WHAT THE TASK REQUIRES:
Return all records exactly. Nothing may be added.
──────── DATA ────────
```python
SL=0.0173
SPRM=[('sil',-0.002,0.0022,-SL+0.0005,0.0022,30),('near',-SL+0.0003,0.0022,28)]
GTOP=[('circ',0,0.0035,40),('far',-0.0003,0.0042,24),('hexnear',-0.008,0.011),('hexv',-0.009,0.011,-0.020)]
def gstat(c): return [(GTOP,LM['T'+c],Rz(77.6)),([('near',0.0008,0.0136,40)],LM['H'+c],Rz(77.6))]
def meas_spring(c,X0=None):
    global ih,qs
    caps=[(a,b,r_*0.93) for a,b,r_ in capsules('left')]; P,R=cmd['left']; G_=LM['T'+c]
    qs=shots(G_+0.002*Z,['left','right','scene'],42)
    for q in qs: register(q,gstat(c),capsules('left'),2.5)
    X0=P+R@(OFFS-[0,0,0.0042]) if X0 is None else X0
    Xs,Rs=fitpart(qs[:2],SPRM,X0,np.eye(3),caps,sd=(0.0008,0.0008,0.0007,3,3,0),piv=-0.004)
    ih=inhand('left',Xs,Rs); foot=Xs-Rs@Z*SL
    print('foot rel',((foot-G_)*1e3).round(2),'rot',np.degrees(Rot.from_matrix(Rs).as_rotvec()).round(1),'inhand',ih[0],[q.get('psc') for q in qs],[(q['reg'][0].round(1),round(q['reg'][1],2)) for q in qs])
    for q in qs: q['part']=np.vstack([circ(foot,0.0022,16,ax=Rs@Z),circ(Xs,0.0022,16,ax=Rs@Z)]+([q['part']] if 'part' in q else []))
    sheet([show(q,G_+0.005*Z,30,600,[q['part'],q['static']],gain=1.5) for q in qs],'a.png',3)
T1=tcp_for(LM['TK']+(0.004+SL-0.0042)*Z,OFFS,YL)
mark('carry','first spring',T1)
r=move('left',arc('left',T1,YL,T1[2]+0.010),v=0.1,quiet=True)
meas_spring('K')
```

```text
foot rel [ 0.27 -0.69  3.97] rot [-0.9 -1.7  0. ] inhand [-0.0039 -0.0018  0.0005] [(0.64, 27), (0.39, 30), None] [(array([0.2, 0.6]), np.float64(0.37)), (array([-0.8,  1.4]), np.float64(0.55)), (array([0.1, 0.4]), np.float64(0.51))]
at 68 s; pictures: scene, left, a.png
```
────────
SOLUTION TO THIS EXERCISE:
```python
SL=0.0173
SPRM=[('sil',-0.002,0.0022,-SL+0.0005,0.0022,30),('near',-SL+0.0003,0.0022,28)]
GTOP=[('circ',0,0.0035,40),('far',-0.0003,0.0042,24),('hexnear',-0.008,0.011),('hexv',-0.009,0.011,-0.020)]
def gstat(c): return [(GTOP,LM['T'+c],Rz(77.6)),([('near',0.0008,0.0136,40)],LM['H'+c],Rz(77.6))]
def meas_spring(c,X0=None):
    global ih,qs
    caps=[(a,b,r_*0.93) for a,b,r_ in capsules('left')]; P,R=cmd['left']; G_=LM['T'+c]
    qs=shots(G_+0.002*Z,['left','right','scene'],42)
    for q in qs: register(q,gstat(c),capsules('left'),2.5)
    X0=P+R@(OFFS-[0,0,0.0042]) if X0 is None else X0
    Xs,Rs=fitpart(qs[:2],SPRM,X0,np.eye(3),caps,sd=(0.0008,0.0008,0.0007,3,3,0),piv=-0.004)
    ih=inhand('left',Xs,Rs); foot=Xs-Rs@Z*SL
    print('foot rel',((foot-G_)*1e3).round(2),'rot',np.degrees(Rot.from_matrix(Rs).as_rotvec()).round(1),'inhand',ih[0],[q.get('psc') for q in qs],[(q['reg'][0].round(1),round(q['reg'][1],2)) for q in qs])
    for q in qs: q['part']=np.vstack([circ(foot,0.0022,16,ax=Rs@Z),circ(Xs,0.0022,16,ax=Rs@Z)]+([q['part']] if 'part' in q else []))
    sheet([show(q,G_+0.005*Z,30,600,[q['part'],q['static']],gain=1.5) for q in qs],'a.png',3)
T1=tcp_for(LM['TK']+(0.004+SL-0.0042)*Z,OFFS,YL)
mark('carry','first spring',T1)
r=move('left',arc('left',T1,YL,T1[2]+0.010),v=0.1,quiet=True)
meas_spring('K')
```

```text
foot rel [ 0.27 -0.69  3.97] rot [-0.9 -1.7  0. ] inhand [-0.0039 -0.0018  0.0005] [(0.64, 27), (0.39, 30), None] [(array([0.2, 0.6]), np.float64(0.37)), (array([-0.8,  1.4]), np.float64(0.55)), (array([0.1, 0.4]), np.float64(0.51))]
at 68 s; pictures: scene, left, a.png
```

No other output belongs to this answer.